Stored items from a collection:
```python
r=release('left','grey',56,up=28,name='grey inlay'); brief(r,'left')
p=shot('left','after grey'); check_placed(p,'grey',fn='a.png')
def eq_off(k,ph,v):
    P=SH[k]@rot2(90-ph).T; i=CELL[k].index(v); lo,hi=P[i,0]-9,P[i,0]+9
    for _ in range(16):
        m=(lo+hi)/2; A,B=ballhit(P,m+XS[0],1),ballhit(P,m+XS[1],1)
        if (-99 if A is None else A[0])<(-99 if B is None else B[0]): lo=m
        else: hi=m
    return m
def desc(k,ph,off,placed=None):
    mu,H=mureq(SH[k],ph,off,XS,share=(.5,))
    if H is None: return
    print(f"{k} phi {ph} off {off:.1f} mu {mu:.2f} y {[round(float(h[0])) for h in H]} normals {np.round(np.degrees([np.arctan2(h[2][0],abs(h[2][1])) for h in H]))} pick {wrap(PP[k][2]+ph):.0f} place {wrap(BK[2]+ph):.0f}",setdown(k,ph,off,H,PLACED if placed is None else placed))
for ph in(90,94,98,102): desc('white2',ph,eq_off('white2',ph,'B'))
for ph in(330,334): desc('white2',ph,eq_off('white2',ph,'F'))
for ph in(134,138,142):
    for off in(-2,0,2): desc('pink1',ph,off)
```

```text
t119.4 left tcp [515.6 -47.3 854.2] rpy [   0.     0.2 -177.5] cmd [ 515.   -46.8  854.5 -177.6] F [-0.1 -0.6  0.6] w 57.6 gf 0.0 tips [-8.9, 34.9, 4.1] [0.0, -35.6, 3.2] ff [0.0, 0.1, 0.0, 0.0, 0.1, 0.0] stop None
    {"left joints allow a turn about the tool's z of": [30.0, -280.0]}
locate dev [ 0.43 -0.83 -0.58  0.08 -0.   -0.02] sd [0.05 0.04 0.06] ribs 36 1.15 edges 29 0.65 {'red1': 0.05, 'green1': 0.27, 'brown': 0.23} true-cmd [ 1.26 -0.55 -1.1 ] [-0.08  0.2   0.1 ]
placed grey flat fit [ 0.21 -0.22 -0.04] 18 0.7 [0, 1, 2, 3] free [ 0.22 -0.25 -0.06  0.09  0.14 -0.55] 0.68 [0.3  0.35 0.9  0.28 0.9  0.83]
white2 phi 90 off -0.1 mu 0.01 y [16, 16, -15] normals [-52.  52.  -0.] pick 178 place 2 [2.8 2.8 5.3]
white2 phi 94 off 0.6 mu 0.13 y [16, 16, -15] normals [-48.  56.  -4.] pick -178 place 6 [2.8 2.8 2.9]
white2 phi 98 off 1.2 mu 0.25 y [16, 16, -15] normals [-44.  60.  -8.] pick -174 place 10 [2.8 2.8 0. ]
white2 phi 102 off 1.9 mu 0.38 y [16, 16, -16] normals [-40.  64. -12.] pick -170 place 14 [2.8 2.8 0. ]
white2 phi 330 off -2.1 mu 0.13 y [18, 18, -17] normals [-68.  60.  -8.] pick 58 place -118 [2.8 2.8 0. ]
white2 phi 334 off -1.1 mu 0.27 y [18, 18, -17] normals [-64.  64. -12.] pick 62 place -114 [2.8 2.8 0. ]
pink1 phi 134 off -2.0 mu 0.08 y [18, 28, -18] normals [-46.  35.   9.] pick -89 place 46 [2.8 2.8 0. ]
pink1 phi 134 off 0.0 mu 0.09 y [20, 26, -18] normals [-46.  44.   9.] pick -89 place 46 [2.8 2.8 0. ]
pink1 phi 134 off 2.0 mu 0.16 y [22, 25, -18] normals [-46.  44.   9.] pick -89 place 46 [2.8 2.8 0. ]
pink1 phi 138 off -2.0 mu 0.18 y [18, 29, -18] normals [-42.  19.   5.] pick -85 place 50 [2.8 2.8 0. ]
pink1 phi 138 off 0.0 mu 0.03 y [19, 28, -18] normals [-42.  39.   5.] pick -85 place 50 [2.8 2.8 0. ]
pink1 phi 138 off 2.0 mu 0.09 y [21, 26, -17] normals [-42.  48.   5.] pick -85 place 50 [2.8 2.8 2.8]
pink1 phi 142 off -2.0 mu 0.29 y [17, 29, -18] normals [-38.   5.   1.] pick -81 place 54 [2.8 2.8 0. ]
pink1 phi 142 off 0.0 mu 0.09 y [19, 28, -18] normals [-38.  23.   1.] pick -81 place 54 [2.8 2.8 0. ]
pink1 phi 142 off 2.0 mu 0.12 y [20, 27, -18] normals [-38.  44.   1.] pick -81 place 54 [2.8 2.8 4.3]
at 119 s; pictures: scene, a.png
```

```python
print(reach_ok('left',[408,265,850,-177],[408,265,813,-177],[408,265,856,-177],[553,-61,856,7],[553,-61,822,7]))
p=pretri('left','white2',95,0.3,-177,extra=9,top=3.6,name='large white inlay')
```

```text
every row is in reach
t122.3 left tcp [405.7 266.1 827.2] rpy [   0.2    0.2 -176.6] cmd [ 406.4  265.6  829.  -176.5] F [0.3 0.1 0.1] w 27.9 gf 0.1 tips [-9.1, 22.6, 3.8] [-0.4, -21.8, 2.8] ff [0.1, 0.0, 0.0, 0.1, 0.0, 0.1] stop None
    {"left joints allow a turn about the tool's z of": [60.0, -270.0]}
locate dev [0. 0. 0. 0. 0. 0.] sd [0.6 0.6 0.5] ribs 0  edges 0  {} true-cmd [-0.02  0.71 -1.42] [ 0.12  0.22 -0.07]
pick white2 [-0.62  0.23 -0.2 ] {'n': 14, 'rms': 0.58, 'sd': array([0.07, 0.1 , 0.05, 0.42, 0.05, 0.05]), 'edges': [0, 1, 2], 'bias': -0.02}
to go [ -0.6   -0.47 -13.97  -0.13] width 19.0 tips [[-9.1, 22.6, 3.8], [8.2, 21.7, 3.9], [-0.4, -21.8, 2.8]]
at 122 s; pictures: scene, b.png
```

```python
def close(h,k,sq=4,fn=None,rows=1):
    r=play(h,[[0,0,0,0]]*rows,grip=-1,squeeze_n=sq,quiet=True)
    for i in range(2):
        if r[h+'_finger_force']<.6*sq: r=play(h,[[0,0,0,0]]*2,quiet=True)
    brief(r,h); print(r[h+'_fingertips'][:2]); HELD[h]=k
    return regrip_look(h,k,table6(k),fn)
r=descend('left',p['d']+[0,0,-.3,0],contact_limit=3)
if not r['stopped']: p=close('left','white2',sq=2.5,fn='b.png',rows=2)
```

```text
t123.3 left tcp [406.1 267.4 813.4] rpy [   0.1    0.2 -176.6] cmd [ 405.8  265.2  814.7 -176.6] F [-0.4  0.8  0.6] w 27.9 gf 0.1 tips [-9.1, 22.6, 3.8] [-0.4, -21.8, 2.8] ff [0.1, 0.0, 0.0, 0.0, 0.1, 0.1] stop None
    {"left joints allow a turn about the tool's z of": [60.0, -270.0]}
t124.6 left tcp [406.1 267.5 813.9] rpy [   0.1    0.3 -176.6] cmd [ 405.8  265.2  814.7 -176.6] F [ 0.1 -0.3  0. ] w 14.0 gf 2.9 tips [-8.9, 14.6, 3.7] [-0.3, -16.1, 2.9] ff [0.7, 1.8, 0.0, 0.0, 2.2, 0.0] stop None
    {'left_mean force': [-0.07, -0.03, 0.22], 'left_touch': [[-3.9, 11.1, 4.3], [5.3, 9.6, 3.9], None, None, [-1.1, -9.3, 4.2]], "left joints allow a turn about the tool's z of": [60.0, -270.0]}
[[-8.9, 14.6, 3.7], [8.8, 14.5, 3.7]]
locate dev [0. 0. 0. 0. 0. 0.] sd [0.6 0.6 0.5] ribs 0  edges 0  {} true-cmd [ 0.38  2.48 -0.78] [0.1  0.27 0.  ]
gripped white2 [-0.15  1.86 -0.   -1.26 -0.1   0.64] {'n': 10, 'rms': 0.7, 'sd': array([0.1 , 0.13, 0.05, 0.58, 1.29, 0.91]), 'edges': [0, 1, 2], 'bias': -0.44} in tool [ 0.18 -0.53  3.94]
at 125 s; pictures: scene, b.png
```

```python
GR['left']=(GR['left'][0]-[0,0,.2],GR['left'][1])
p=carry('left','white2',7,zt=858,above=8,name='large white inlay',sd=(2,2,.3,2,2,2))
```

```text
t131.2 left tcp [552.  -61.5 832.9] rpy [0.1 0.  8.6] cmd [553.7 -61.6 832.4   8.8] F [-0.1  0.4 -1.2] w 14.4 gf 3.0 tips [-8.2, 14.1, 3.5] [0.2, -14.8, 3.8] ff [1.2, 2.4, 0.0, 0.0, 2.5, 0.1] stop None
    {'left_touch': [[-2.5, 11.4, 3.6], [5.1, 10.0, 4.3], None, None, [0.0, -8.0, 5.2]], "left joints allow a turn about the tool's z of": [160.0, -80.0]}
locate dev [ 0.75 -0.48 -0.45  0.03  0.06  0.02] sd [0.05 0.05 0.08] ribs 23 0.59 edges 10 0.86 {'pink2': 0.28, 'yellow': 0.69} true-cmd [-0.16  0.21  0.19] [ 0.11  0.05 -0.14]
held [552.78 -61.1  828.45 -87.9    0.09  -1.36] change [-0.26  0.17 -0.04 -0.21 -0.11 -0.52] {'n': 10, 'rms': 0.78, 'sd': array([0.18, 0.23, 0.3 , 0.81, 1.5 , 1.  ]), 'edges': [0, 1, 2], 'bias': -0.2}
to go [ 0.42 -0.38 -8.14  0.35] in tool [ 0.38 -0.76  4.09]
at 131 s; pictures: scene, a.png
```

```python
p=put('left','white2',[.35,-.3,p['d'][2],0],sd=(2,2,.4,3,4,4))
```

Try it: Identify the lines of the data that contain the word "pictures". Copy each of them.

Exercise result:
at 119 s; pictures: scene, a.png
at 122 s; pictures: scene, b.png
at 125 s; pictures: scene, b.png
at 131 s; pictures: scene, a.png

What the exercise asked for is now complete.